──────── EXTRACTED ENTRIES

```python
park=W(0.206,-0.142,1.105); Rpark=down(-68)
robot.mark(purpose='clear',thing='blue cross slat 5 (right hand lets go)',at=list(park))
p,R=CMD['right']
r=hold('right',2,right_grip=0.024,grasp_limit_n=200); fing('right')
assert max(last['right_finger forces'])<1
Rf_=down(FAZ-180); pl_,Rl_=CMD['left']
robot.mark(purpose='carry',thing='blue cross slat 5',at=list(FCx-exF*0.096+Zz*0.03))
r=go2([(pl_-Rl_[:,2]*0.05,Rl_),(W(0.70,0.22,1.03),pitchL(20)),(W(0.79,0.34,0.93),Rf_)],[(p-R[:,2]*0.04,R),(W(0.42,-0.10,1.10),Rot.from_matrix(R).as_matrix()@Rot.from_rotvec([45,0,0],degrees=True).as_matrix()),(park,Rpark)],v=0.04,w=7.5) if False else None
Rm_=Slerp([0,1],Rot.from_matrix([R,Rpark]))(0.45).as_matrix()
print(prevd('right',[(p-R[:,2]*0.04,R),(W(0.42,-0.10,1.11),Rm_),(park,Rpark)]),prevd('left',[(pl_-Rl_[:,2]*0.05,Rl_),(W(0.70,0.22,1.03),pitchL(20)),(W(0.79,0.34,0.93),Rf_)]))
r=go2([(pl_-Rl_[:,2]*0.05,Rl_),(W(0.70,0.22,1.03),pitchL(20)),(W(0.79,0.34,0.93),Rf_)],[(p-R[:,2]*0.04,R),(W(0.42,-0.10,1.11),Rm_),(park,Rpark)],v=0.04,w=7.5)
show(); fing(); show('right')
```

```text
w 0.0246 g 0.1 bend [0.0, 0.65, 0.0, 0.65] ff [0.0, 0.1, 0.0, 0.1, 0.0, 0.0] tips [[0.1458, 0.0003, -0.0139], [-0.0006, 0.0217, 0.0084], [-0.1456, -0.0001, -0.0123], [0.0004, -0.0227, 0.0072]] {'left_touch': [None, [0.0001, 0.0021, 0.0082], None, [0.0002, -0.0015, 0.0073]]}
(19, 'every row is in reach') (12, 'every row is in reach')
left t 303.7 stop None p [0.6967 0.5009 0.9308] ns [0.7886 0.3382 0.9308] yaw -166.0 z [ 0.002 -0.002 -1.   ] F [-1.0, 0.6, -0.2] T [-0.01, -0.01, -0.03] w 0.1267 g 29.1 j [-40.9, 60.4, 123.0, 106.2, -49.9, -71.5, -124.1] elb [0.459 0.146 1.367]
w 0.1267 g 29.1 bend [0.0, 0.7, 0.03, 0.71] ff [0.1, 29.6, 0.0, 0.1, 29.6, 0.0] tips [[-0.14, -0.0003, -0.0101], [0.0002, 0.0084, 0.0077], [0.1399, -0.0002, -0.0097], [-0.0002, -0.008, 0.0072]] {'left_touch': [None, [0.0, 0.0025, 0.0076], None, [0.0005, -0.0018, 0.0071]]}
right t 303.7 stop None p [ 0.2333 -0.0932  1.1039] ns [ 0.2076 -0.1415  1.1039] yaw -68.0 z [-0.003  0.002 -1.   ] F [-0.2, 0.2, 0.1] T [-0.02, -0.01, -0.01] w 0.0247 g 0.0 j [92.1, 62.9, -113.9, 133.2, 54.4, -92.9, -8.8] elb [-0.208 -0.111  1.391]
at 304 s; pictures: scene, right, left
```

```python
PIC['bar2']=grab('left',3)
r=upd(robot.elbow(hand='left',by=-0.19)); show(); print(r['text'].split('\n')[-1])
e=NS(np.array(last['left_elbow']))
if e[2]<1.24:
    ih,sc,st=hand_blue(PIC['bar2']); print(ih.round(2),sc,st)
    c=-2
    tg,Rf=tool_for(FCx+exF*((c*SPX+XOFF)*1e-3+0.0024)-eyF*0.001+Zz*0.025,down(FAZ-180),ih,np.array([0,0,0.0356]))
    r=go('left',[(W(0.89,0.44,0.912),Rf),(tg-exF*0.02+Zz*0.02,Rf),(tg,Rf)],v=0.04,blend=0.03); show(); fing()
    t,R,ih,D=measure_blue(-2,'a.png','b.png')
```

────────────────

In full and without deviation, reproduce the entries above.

```python
park=W(0.206,-0.142,1.105); Rpark=down(-68)
robot.mark(purpose='clear',thing='blue cross slat 5 (right hand lets go)',at=list(park))
p,R=CMD['right']
r=hold('right',2,right_grip=0.024,grasp_limit_n=200); fing('right')
assert max(last['right_finger forces'])<1
Rf_=down(FAZ-180); pl_,Rl_=CMD['left']
robot.mark(purpose='carry',thing='blue cross slat 5',at=list(FCx-exF*0.096+Zz*0.03))
r=go2([(pl_-Rl_[:,2]*0.05,Rl_),(W(0.70,0.22,1.03),pitchL(20)),(W(0.79,0.34,0.93),Rf_)],[(p-R[:,2]*0.04,R),(W(0.42,-0.10,1.10),Rot.from_matrix(R).as_matrix()@Rot.from_rotvec([45,0,0],degrees=True).as_matrix()),(park,Rpark)],v=0.04,w=7.5) if False else None
Rm_=Slerp([0,1],Rot.from_matrix([R,Rpark]))(0.45).as_matrix()
print(prevd('right',[(p-R[:,2]*0.04,R),(W(0.42,-0.10,1.11),Rm_),(park,Rpark)]),prevd('left',[(pl_-Rl_[:,2]*0.05,Rl_),(W(0.70,0.22,1.03),pitchL(20)),(W(0.79,0.34,0.93),Rf_)]))
r=go2([(pl_-Rl_[:,2]*0.05,Rl_),(W(0.70,0.22,1.03),pitchL(20)),(W(0.79,0.34,0.93),Rf_)],[(p-R[:,2]*0.04,R),(W(0.42,-0.10,1.11),Rm_),(park,Rpark)],v=0.04,w=7.5)
show(); fing(); show('right')
```

```text
w 0.0246 g 0.1 bend [0.0, 0.65, 0.0, 0.65] ff [0.0, 0.1, 0.0, 0.1, 0.0, 0.0] tips [[0.1458, 0.0003, -0.0139], [-0.0006, 0.0217, 0.0084], [-0.1456, -0.0001, -0.0123], [0.0004, -0.0227, 0.0072]] {'left_touch': [None, [0.0001, 0.0021, 0.0082], None, [0.0002, -0.0015, 0.0073]]}
(19, 'every row is in reach') (12, 'every row is in reach')
left t 303.7 stop None p [0.6967 0.5009 0.9308] ns [0.7886 0.3382 0.9308] yaw -166.0 z [ 0.002 -0.002 -1.   ] F [-1.0, 0.6, -0.2] T [-0.01, -0.01, -0.03] w 0.1267 g 29.1 j [-40.9, 60.4, 123.0, 106.2, -49.9, -71.5, -124.1] elb [0.459 0.146 1.367]
w 0.1267 g 29.1 bend [0.0, 0.7, 0.03, 0.71] ff [0.1, 29.6, 0.0, 0.1, 29.6, 0.0] tips [[-0.14, -0.0003, -0.0101], [0.0002, 0.0084, 0.0077], [0.1399, -0.0002, -0.0097], [-0.0002, -0.008, 0.0072]] {'left_touch': [None, [0.0, 0.0025, 0.0076], None, [0.0005, -0.0018, 0.0071]]}
right t 303.7 stop None p [ 0.2333 -0.0932  1.1039] ns [ 0.2076 -0.1415  1.1039] yaw -68.0 z [-0.003  0.002 -1.   ] F [-0.2, 0.2, 0.1] T [-0.02, -0.01, -0.01] w 0.0247 g 0.0 j [92.1, 62.9, -113.9, 133.2, 54.4, -92.9, -8.8] elb [-0.208 -0.111  1.391]
at 304 s; pictures: scene, right, left
```

```python
PIC['bar2']=grab('left',3)
r=upd(robot.elbow(hand='left',by=-0.19)); show(); print(r['text'].split('\n')[-1])
e=NS(np.array(last['left_elbow']))
if e[2]<1.24:
    ih,sc,st=hand_blue(PIC['bar2']); print(ih.round(2),sc,st)
    c=-2
    tg,Rf=tool_for(FCx+exF*((c*SPX+XOFF)*1e-3+0.0024)-eyF*0.001+Zz*0.025,down(FAZ-180),ih,np.array([0,0,0.0356]))
    r=go('left',[(W(0.89,0.44,0.912),Rf),(tg-exF*0.02+Zz*0.02,Rf),(tg,Rf)],v=0.04,blend=0.03); show(); fing()
    t,R,ih,D=measure_blue(-2,'a.png','b.png')
```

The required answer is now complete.